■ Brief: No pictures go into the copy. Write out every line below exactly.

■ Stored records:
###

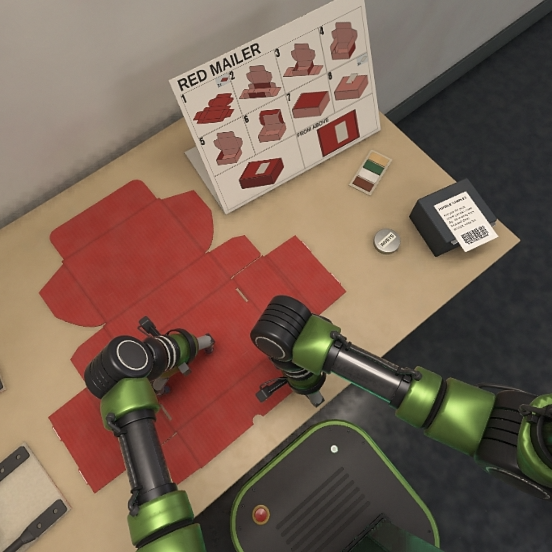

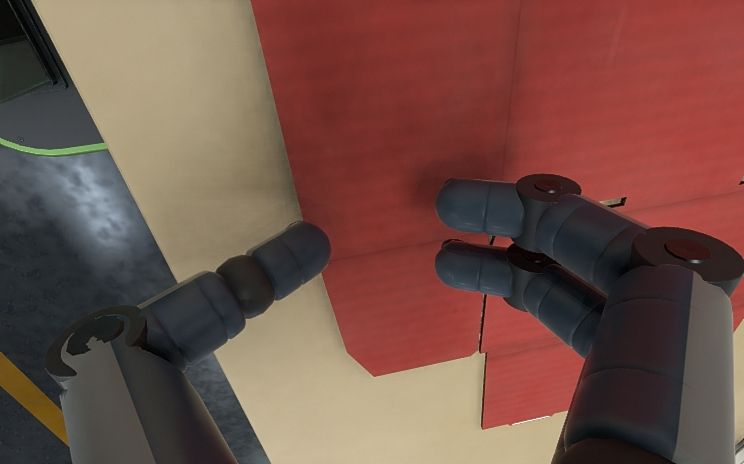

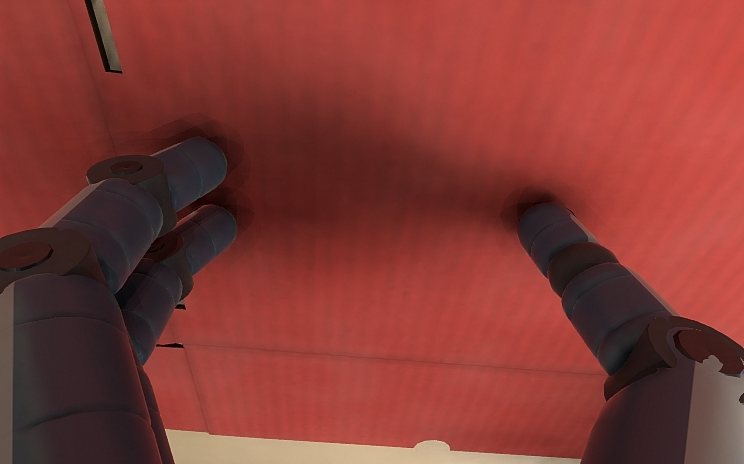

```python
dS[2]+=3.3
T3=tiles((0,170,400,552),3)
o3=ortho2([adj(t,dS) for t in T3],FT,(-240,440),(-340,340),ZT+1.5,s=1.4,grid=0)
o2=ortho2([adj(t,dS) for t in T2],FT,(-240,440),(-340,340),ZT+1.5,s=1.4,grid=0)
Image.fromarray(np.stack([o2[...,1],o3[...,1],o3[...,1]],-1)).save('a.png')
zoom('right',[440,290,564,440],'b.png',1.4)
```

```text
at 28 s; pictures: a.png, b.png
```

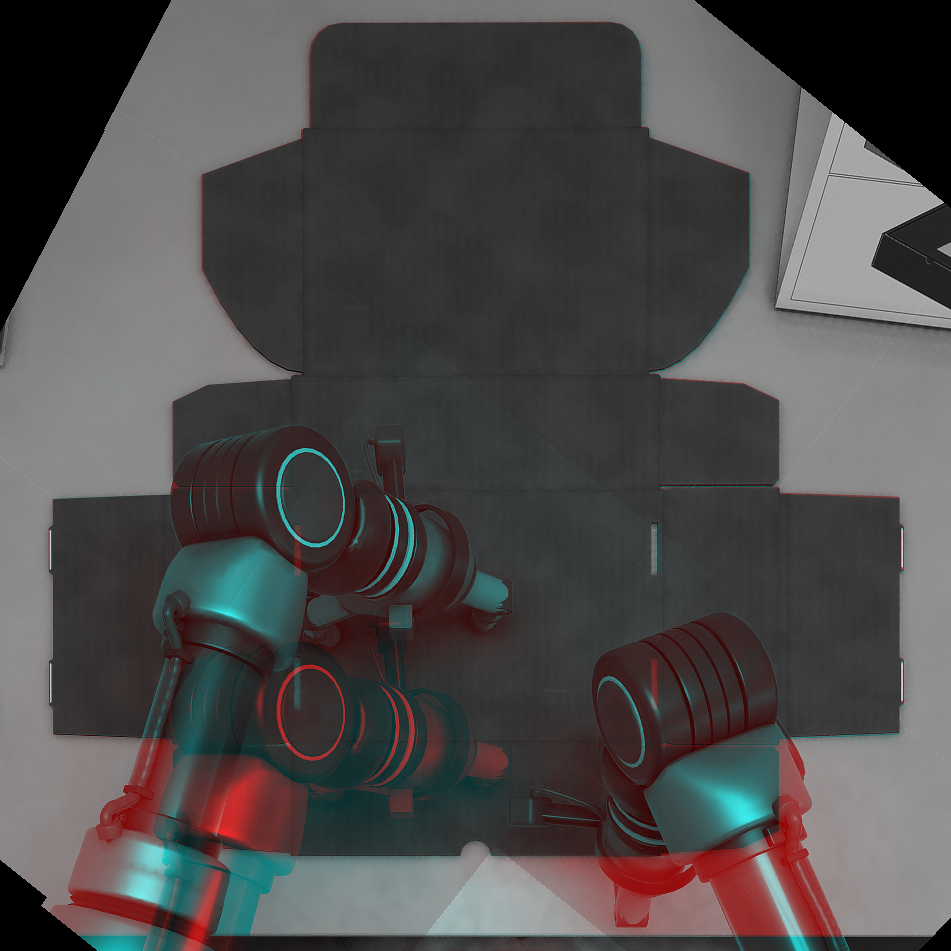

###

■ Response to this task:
```python
dS[2]+=3.3
T3=tiles((0,170,400,552),3)
o3=ortho2([adj(t,dS) for t in T3],FT,(-240,440),(-340,340),ZT+1.5,s=1.4,grid=0)
o2=ortho2([adj(t,dS) for t in T2],FT,(-240,440),(-340,340),ZT+1.5,s=1.4,grid=0)
Image.fromarray(np.stack([o2[...,1],o3[...,1],o3[...,1]],-1)).save('a.png')
zoom('right',[440,290,564,440],'b.png',1.4)
```

```text
at 28 s; pictures: a.png, b.png
```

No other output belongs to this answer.